ファースト・セットは最近、レコーディングした曲を3人でタイトに演奏。セカンド・セットはアルト・サックスとパーカッションふたりをゲストに加えた6人編成でのフリー・ジャム。1時間で1曲。面白かった。ライターの松永記代美さんが来てくれていたので、久しぶりにお喋りしながら、一緒に帰る。彼女とはめちゃめちゃ古い友人で、いつ知り合ったっけ?と思い出してみたら、僕が22歳くらいの頃か。彼女は透き通るような美少女だったなあ。お互い、二十年間、何してきたんだろうねえ、と不思議な感覚に囚われながら話す。


9.22
スタジオ行って、PHATのナナヨンの続き。もう何日、この曲やってるんだろ。PRO TOOLSでのミックスというのは、エディットの部分とミックスの部分があるわけで、まだエディットが終わっていないので、最終的なミックス・バランスが考えられないでいる。
深夜、青山のオジャス・ラウンジでyamauchiのライヴ。DJブースでカラオケのCDをかけながら歌う。さらにピアノに向かって1曲。ほとんど新曲なのに驚く。

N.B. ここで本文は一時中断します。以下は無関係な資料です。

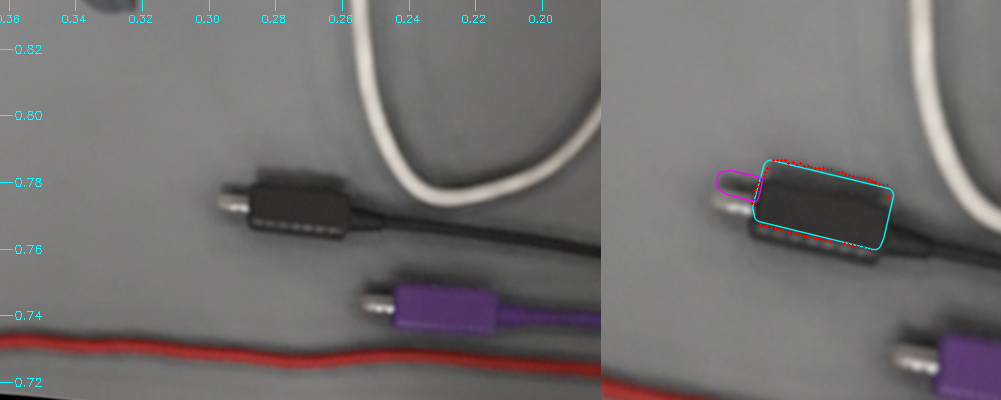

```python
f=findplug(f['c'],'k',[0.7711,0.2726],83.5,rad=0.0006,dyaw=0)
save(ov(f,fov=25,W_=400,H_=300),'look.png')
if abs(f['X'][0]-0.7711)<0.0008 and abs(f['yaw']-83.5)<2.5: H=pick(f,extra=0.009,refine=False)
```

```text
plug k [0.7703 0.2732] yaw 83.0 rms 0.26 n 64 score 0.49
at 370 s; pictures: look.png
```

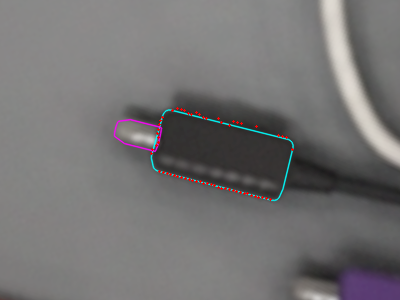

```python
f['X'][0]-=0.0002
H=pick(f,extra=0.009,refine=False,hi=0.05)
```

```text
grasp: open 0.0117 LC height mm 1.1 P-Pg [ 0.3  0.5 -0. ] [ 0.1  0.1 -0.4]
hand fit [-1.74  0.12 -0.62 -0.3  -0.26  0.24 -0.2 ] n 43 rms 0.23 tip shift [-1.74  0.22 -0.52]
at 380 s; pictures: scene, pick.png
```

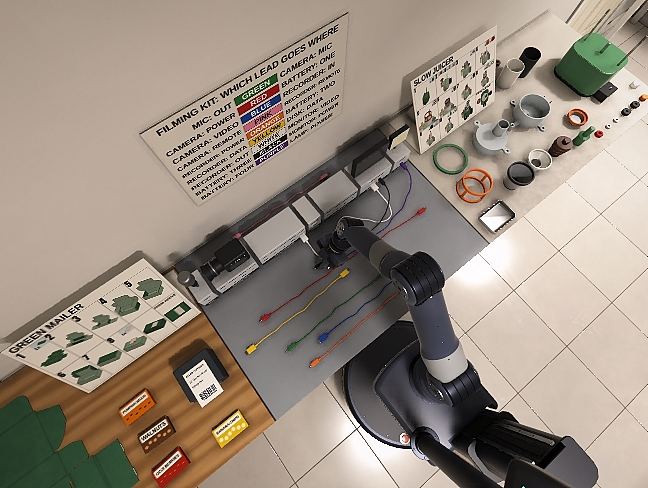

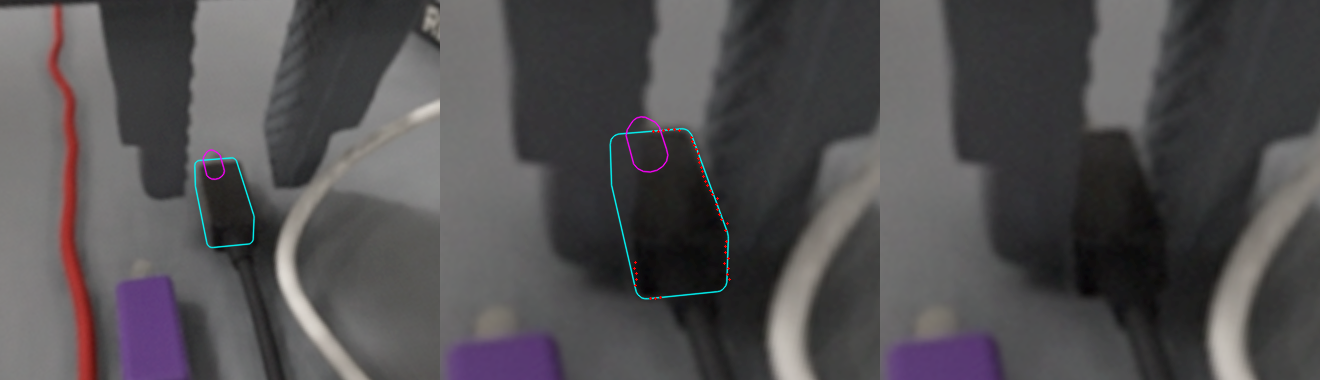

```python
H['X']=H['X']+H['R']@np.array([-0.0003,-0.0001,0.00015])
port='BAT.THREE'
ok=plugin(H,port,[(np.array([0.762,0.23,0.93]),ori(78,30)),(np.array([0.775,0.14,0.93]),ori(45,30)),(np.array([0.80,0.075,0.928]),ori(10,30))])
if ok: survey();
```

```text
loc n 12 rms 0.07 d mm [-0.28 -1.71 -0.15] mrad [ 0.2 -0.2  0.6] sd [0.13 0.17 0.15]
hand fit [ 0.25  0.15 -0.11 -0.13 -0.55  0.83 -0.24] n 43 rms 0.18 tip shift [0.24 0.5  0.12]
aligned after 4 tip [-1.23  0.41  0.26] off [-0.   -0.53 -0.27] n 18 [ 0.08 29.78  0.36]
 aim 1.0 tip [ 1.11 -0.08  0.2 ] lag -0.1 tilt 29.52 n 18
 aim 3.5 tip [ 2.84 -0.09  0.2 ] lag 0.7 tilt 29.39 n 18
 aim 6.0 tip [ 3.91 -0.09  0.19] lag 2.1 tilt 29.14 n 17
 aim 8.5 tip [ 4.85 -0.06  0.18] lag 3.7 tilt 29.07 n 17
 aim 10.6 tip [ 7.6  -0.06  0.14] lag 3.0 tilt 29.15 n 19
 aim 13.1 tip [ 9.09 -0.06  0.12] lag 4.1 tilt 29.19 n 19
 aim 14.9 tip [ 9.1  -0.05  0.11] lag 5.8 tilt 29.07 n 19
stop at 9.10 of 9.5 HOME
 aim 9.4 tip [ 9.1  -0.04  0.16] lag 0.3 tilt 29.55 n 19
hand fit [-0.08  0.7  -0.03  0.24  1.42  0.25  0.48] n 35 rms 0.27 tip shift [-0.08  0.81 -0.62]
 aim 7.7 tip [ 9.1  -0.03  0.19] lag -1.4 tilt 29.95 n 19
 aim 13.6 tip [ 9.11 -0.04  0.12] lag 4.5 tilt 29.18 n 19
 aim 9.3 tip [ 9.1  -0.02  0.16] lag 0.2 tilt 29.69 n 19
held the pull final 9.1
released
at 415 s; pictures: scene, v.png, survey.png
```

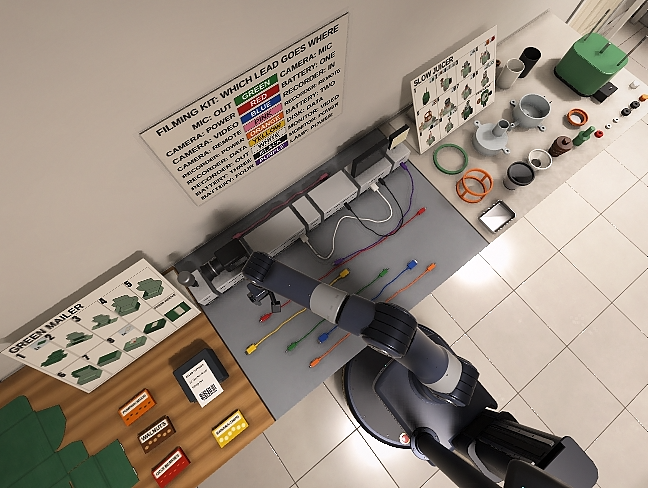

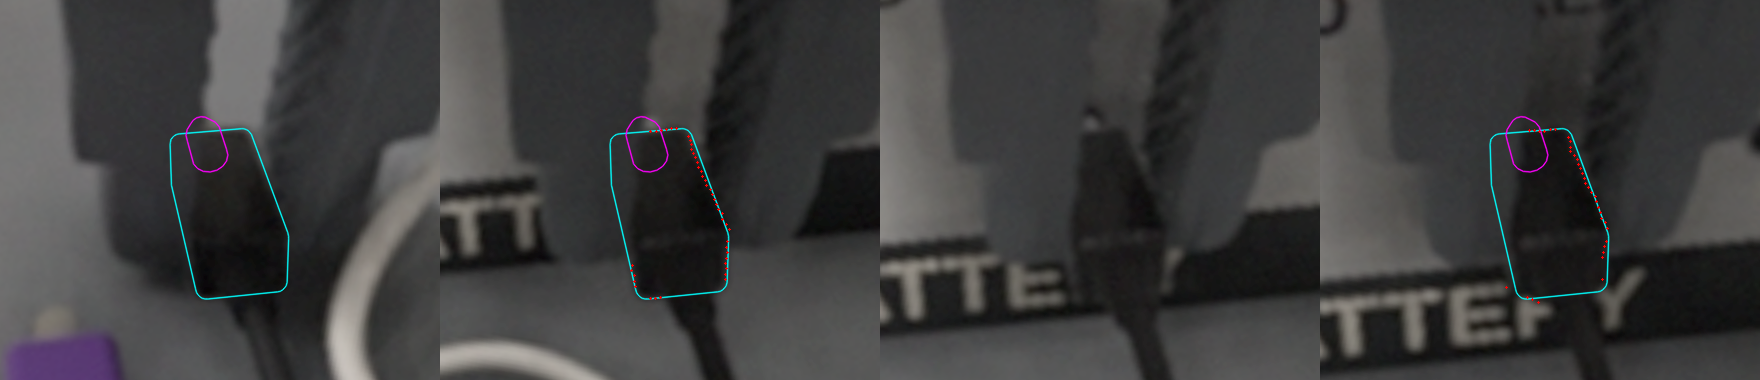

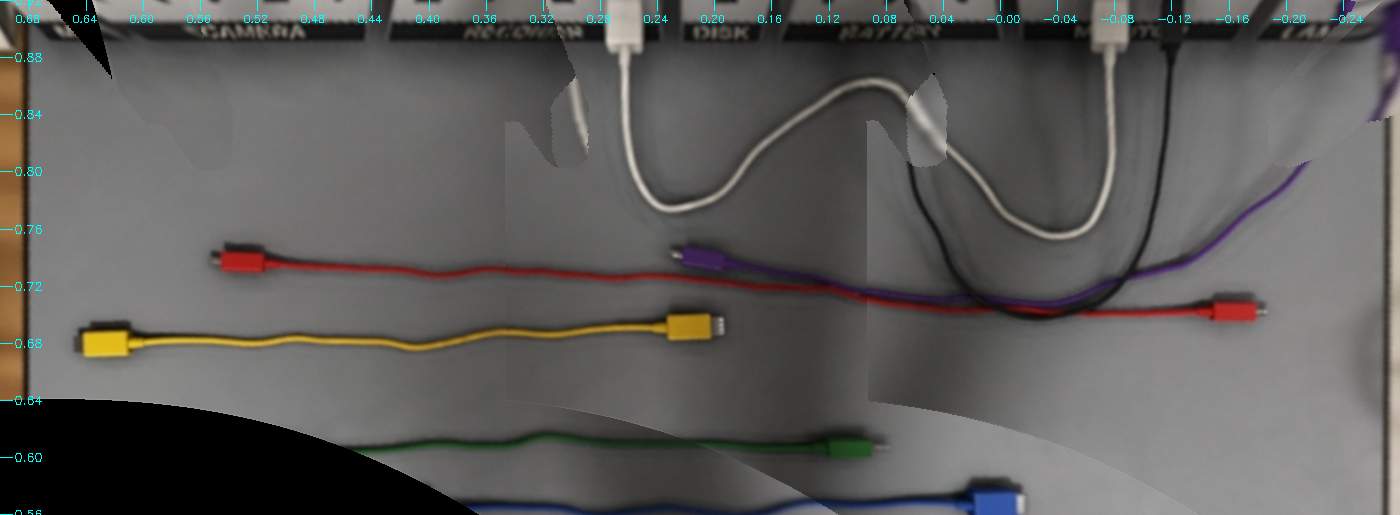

1時すぎに終わったので、西麻布まで歩いて降りていき、BULLETでやっていたsasakidelic氏のイヴェント、「LION3」に。ダブマスターXが回していた。BULLETは寝そべることができるスペースなので、まったりして、半分うとうとしながら聞いてしまう。が、「後で回しませんか?」とsasakidelic氏。レコード持ってないが、バッグの中にあったCD-RだけでDJしてしまった。明け方、sasakidelic氏に車で送ってもらって帰宅。

9.23
午後遅くまで寝過ごす。スタジオ行って、またナナヨンの続き。エフェクト・ループの組み方が複雑で訳分からなくなってきたので、全部、リレコして、オーディオ・ミックスのみの状態に戻す。これでようやくミックスに集中できそう。朝日がやってきて、来週の青柳くんとのセッションの打ち合わせ。アレンジ作業をすべきかと思ったが、先日、さらっと作ったデモをふたりで聞き返してみたら、結構、良い感じ。それをそのまま青柳くんに送るということであっさり終了。